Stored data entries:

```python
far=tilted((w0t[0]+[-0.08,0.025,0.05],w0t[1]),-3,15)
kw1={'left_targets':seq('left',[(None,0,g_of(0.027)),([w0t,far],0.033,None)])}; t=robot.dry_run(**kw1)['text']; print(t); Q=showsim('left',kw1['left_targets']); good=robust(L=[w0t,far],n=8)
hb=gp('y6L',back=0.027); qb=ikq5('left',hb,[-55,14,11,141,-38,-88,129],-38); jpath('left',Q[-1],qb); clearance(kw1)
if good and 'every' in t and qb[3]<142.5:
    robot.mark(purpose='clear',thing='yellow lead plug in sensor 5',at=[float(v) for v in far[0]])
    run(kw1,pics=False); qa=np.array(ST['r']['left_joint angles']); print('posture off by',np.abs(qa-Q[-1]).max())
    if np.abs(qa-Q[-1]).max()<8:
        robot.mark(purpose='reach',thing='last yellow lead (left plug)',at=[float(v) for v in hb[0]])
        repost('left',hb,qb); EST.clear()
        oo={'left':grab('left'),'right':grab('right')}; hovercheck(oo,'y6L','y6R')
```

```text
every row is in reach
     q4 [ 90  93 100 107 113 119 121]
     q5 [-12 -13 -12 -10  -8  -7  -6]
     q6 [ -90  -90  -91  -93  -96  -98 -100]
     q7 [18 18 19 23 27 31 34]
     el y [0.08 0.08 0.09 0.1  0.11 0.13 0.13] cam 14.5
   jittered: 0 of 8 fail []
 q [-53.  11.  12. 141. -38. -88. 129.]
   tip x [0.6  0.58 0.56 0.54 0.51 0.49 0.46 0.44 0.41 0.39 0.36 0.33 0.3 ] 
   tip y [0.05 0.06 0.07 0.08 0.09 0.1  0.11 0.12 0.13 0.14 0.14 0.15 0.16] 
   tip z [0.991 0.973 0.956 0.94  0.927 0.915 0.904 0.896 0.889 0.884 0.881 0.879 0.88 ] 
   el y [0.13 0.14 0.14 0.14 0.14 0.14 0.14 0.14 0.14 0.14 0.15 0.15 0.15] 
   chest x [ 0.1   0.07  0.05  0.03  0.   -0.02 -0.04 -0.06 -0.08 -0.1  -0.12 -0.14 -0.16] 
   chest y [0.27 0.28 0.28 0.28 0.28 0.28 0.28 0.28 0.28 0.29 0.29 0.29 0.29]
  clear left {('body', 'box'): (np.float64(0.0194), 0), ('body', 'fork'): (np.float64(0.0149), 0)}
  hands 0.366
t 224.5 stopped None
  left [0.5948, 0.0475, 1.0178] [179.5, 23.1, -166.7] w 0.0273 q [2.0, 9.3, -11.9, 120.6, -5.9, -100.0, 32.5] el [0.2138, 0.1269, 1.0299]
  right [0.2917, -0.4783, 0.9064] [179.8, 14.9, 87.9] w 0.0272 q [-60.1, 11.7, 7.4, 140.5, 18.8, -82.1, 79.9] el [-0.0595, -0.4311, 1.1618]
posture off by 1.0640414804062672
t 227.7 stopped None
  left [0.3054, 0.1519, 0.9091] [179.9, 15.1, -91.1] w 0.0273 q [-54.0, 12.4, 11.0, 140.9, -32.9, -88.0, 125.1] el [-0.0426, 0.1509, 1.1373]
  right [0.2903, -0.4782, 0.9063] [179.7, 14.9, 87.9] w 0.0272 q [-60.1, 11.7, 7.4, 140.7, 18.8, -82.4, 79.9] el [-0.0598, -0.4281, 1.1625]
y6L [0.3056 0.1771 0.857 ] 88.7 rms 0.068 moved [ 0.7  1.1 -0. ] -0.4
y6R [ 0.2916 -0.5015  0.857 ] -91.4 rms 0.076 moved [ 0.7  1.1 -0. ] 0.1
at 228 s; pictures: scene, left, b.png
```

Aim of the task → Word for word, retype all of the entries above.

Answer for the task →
```python
far=tilted((w0t[0]+[-0.08,0.025,0.05],w0t[1]),-3,15)
kw1={'left_targets':seq('left',[(None,0,g_of(0.027)),([w0t,far],0.033,None)])}; t=robot.dry_run(**kw1)['text']; print(t); Q=showsim('left',kw1['left_targets']); good=robust(L=[w0t,far],n=8)
hb=gp('y6L',back=0.027); qb=ikq5('left',hb,[-55,14,11,141,-38,-88,129],-38); jpath('left',Q[-1],qb); clearance(kw1)
if good and 'every' in t and qb[3]<142.5:
    robot.mark(purpose='clear',thing='yellow lead plug in sensor 5',at=[float(v) for v in far[0]])
    run(kw1,pics=False); qa=np.array(ST['r']['left_joint angles']); print('posture off by',np.abs(qa-Q[-1]).max())
    if np.abs(qa-Q[-1]).max()<8:
        robot.mark(purpose='reach',thing='last yellow lead (left plug)',at=[float(v) for v in hb[0]])
        repost('left',hb,qb); EST.clear()
        oo={'left':grab('left'),'right':grab('right')}; hovercheck(oo,'y6L','y6R')
```

```text
every row is in reach
     q4 [ 90  93 100 107 113 119 121]
     q5 [-12 -13 -12 -10  -8  -7  -6]
     q6 [ -90  -90  -91  -93  -96  -98 -100]
     q7 [18 18 19 23 27 31 34]
     el y [0.08 0.08 0.09 0.1  0.11 0.13 0.13] cam 14.5
   jittered: 0 of 8 fail []
 q [-53.  11.  12. 141. -38. -88. 129.]
   tip x [0.6  0.58 0.56 0.54 0.51 0.49 0.46 0.44 0.41 0.39 0.36 0.33 0.3 ] 
   tip y [0.05 0.06 0.07 0.08 0.09 0.1  0.11 0.12 0.13 0.14 0.14 0.15 0.16] 
   tip z [0.991 0.973 0.956 0.94  0.927 0.915 0.904 0.896 0.889 0.884 0.881 0.879 0.88 ] 
   el y [0.13 0.14 0.14 0.14 0.14 0.14 0.14 0.14 0.14 0.14 0.15 0.15 0.15] 
   chest x [ 0.1   0.07  0.05  0.03  0.   -0.02 -0.04 -0.06 -0.08 -0.1  -0.12 -0.14 -0.16] 
   chest y [0.27 0.28 0.28 0.28 0.28 0.28 0.28 0.28 0.28 0.29 0.29 0.29 0.29]
  clear left {('body', 'box'): (np.float64(0.0194), 0), ('body', 'fork'): (np.float64(0.0149), 0)}
  hands 0.366
t 224.5 stopped None
  left [0.5948, 0.0475, 1.0178] [179.5, 23.1, -166.7] w 0.0273 q [2.0, 9.3, -11.9, 120.6, -5.9, -100.0, 32.5] el [0.2138, 0.1269, 1.0299]
  right [0.2917, -0.4783, 0.9064] [179.8, 14.9, 87.9] w 0.0272 q [-60.1, 11.7, 7.4, 140.5, 18.8, -82.1, 79.9] el [-0.0595, -0.4311, 1.1618]
posture off by 1.0640414804062672
t 227.7 stopped None
  left [0.3054, 0.1519, 0.9091] [179.9, 15.1, -91.1] w 0.0273 q [-54.0, 12.4, 11.0, 140.9, -32.9, -88.0, 125.1] el [-0.0426, 0.1509, 1.1373]
  right [0.2903, -0.4782, 0.9063] [179.7, 14.9, 87.9] w 0.0272 q [-60.1, 11.7, 7.4, 140.7, 18.8, -82.4, 79.9] el [-0.0598, -0.4281, 1.1625]
y6L [0.3056 0.1771 0.857 ] 88.7 rms 0.068 moved [ 0.7  1.1 -0. ] -0.4
y6R [ 0.2916 -0.5015  0.857 ] -91.4 rms 0.076 moved [ 0.7  1.1 -0. ] 0.1
at 228 s; pictures: scene, left, b.png
```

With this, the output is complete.